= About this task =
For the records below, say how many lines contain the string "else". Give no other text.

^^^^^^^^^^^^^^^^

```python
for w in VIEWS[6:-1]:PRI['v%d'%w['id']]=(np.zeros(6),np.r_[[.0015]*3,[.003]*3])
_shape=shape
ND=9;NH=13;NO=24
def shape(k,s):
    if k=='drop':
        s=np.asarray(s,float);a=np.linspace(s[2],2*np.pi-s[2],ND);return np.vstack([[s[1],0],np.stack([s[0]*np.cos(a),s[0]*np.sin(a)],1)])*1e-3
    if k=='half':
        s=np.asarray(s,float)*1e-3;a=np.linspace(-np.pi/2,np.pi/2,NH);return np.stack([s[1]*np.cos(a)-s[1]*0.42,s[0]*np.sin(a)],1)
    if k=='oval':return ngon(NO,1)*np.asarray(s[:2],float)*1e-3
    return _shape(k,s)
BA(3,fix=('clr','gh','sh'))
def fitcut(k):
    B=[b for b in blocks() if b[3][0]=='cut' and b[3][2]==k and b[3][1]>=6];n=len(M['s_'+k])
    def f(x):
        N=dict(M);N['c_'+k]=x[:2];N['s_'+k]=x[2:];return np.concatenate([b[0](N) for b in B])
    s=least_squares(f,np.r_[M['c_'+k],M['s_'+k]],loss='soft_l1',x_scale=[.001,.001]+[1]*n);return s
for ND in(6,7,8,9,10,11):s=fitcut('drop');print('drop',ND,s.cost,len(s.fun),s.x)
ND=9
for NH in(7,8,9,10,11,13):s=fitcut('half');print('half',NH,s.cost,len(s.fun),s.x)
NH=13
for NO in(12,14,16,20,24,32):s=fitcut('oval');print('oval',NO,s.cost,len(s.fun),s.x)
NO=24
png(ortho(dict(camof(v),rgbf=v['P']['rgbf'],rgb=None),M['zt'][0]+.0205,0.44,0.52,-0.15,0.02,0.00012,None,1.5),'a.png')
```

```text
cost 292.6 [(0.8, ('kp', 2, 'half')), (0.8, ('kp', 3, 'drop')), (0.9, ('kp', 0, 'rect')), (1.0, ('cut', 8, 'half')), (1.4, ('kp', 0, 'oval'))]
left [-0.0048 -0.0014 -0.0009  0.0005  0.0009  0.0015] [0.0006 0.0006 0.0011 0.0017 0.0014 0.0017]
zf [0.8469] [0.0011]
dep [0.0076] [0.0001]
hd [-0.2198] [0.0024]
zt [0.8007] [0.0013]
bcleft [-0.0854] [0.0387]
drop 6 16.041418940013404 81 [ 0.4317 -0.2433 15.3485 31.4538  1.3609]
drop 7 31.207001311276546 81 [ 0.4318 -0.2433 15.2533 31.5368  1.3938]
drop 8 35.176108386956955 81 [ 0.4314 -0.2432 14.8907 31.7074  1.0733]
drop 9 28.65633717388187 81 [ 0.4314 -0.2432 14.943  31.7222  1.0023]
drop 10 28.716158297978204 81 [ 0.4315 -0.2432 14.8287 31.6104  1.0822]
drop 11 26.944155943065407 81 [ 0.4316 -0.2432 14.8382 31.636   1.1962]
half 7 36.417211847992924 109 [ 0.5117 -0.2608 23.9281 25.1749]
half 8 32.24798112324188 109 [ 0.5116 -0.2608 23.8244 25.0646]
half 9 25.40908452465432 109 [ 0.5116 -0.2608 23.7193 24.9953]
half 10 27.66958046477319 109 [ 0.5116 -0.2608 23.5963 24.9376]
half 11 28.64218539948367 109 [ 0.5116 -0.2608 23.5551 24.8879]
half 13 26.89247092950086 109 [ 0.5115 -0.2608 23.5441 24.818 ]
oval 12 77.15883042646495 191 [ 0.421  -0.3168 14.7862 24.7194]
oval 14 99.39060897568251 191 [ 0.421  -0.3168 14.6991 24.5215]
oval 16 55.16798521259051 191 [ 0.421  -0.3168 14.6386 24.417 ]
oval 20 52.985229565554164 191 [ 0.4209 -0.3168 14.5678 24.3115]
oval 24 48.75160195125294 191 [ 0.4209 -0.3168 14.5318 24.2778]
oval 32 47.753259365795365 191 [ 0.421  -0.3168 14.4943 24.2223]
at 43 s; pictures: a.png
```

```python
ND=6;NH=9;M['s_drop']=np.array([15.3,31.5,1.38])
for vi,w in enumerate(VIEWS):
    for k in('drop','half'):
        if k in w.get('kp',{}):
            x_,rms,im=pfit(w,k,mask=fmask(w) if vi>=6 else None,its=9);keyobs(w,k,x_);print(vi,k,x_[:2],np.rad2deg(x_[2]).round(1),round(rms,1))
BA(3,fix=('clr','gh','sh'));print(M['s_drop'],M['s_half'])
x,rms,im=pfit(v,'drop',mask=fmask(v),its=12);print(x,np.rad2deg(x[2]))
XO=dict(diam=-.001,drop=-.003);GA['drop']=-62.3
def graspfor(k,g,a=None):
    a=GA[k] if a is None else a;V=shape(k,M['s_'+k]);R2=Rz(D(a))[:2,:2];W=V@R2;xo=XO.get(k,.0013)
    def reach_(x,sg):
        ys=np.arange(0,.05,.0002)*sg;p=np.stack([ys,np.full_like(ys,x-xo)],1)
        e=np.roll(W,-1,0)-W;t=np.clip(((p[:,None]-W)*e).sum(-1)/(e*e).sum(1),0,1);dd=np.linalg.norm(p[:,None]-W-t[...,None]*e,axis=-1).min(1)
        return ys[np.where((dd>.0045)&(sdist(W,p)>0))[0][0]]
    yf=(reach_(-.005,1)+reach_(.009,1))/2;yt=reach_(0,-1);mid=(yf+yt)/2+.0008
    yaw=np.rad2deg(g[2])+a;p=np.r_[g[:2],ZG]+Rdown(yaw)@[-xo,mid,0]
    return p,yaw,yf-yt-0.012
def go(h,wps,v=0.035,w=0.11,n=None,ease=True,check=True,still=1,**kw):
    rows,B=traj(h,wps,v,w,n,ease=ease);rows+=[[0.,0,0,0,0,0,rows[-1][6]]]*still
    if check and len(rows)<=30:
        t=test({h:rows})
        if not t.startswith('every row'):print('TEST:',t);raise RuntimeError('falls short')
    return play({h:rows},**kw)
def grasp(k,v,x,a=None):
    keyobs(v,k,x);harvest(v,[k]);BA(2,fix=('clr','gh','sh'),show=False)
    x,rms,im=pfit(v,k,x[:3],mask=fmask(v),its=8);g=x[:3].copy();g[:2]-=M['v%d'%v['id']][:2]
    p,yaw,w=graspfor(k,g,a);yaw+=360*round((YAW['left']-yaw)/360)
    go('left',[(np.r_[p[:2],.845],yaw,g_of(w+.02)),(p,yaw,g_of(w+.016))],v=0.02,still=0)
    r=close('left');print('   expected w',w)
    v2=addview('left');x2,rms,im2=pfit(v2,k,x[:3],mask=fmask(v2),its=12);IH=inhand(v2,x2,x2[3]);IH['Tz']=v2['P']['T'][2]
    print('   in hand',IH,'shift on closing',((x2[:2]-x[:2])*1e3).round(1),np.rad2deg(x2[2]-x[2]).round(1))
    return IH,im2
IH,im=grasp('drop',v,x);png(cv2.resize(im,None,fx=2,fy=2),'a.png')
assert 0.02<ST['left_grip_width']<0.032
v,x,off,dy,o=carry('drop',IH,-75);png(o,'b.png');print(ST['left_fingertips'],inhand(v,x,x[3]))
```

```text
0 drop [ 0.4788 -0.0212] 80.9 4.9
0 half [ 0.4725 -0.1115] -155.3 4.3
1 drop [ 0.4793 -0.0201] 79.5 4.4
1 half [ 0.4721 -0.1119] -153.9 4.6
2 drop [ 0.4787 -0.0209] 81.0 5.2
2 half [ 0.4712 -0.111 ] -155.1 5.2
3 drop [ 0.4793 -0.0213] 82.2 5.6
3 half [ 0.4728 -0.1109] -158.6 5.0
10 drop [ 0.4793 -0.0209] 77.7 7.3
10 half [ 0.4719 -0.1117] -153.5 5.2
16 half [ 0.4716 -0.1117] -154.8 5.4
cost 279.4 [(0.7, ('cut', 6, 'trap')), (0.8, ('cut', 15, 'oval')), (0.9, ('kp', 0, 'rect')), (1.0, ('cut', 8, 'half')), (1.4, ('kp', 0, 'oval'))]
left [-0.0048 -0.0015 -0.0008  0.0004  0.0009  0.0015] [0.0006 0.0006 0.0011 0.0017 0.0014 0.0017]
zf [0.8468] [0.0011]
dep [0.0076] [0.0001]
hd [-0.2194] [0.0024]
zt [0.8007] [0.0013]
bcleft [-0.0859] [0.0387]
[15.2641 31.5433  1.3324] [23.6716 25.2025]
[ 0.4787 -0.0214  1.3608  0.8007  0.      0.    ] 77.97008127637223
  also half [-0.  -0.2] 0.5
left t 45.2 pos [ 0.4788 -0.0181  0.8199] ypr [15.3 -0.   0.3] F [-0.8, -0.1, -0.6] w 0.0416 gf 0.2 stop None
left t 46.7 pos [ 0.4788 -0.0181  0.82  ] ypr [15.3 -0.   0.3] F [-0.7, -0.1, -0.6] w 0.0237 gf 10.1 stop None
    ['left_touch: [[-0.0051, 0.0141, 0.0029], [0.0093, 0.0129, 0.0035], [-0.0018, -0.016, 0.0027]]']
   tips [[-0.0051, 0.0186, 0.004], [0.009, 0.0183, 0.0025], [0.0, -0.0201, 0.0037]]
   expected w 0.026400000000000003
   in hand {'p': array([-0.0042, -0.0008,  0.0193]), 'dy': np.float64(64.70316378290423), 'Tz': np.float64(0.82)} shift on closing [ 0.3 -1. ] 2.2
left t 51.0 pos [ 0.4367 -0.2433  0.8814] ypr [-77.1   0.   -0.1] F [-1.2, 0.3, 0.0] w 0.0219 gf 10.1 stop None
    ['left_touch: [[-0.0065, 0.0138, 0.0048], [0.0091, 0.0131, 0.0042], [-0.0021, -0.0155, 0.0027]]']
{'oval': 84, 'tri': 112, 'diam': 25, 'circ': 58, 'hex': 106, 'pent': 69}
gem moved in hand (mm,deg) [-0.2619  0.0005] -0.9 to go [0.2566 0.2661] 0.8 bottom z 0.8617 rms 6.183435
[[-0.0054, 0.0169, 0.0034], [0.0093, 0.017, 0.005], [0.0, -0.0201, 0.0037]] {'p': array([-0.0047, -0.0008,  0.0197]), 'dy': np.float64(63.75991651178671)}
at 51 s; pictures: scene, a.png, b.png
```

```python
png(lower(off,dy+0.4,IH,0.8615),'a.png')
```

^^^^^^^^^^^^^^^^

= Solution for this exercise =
2